1. Hydrocleys Richard, Memoires du Museum d'Histoire Naturelle. 1: 368. 1815.
Water-poppy [Greek hydro, water, and clavis, club-shaped, presumably from shape of pistils]
Stolons often present, terete. Leaves: submersed leaves phyllodia, (expanded petioles resembling and functioning like leaves), sessile; floating leaves long-petiolate, petioles terete, septate; blade orbiculate to oblong-lanceolate, base cordate [rounded], apex mucronate to obtuse. Inflorescences occasionally proliferating with stolons, leaves; scape septate; bracts subtending pedicel, distinct, elliptic to lanceolate, shorter than pedicel, delicate. Flowers: sepals persistent, erect, green, lanceolate, leathery, midvein absent [present], apex hoodlike; petals erect to spreading, yellow to white, orbiculate [oblong-obovate], longer than [shorter than] sepals; stamens in [1--]4--5 series, outer often sterile; pistils terete, linear-lanceoloid, attenuate into style, style curved inward, apex papillose.
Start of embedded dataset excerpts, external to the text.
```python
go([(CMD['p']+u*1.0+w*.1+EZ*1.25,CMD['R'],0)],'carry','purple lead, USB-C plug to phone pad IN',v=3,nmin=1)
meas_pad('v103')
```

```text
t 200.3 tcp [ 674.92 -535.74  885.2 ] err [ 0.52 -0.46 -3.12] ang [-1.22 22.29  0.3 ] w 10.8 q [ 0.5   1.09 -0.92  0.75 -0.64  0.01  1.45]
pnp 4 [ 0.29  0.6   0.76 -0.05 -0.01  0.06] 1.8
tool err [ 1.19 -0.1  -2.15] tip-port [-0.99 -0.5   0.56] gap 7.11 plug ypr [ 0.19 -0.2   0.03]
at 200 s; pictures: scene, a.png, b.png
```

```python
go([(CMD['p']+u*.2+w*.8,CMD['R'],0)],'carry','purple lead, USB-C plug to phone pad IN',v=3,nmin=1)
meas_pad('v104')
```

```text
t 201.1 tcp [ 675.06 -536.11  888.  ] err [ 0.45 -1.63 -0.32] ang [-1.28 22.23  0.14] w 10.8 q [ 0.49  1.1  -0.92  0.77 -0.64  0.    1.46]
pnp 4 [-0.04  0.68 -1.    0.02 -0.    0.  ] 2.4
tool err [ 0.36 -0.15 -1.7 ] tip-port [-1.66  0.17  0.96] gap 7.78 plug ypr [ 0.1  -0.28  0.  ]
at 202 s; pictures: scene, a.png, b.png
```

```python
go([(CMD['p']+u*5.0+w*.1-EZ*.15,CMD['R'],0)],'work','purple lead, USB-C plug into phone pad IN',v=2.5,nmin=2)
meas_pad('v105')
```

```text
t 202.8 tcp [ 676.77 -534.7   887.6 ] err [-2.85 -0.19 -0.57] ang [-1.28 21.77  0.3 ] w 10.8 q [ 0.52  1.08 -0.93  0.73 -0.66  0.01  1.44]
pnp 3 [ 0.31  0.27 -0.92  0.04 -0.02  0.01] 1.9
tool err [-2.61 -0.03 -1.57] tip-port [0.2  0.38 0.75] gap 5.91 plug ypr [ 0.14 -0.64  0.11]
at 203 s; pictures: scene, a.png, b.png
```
Fruits ± terete, linear-lanceoloid, membranous, dehiscing along adaxial margins. Seeds 50 or more, sparsely to densely glandular-pubescent.
Species 5 (1 in the flora): introduced; North America; South America.
SELECTED REFERENCE
Kenton, A. 1982. A Robertsonian relationship in the chromosomes of two species of Hydrocleys (Butomaceae sens. lat.). Kew Bull. 36: 487--492.